For the present study, Molina Collada and colleagues analyzed a cohort of patients with a history of malignancy and who had received biologic or traditional synthetic disease-modifying antirheumatic drugs (DMARDs). The researchers defined incident cancer as any cancer occurring during drug exposure, resulting in therapy discontinuation. Molina Collada and colleagues compared the incident rates of cancers in patients receiving traditional synthetic and biologic DMARDs compared with those treated with TNF inhibitors.

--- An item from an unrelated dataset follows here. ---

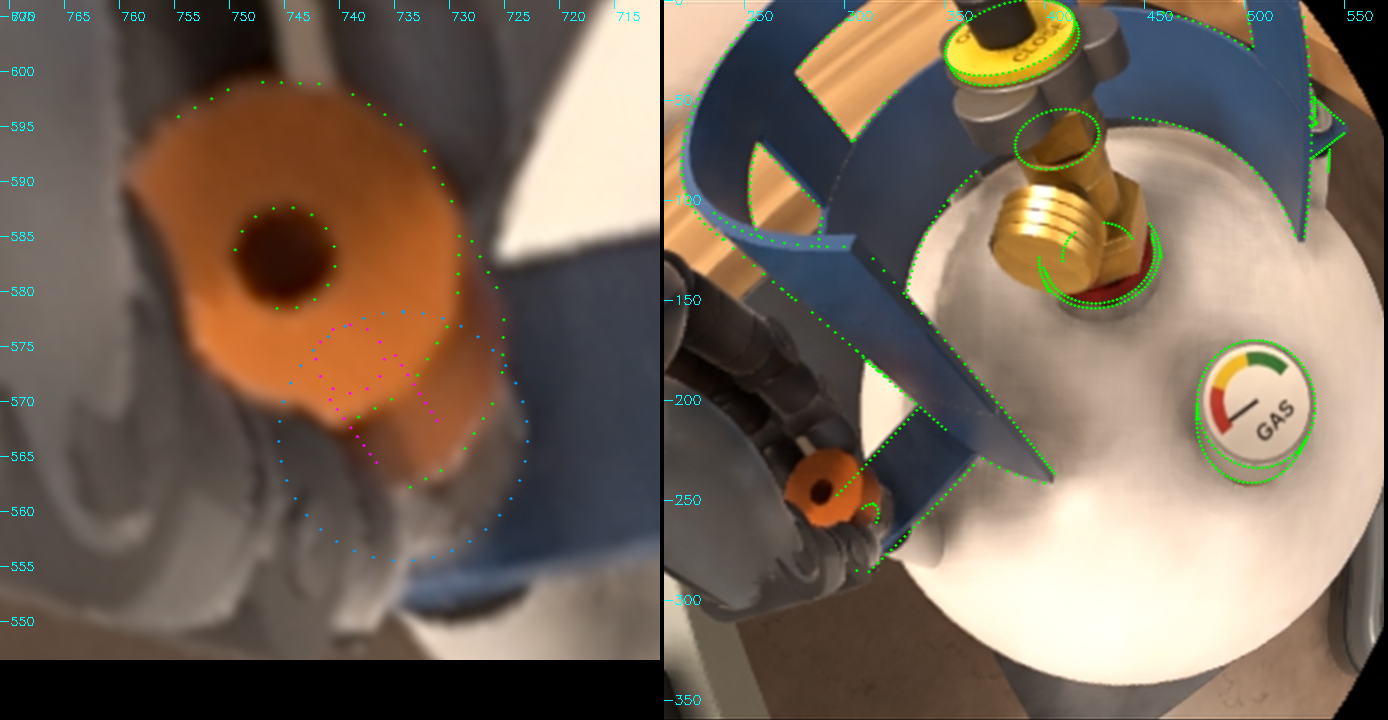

The analysis included 352 patients from the BIOBADASER 3.0 cohort. Among these patients, there were 32 cases of incident malignancies, included 17 cases of solid cancer, 14 non-melanoma skin cancers and one melanoma. The overall rate of cancer incidence was 27.1 events per 1,000 person-years (95% CI, 18.6-38.3).
According to Molina Collada, the overall rate of cancer “did not differ significantly” between patients receiving Janus kinase inhibitors, anti-CD20, anti-interleukin-6 or anti-CTLA-4 compared with TNF inhibitors.
“We can say that we have not found an increased risk of incident cancer in patients with rheumatic diseases and a previous cancer with any of the biological or synthetic DMARDs,” Molina Collada said. “We think this data are reassuring but should be confirmed in long-term registries.”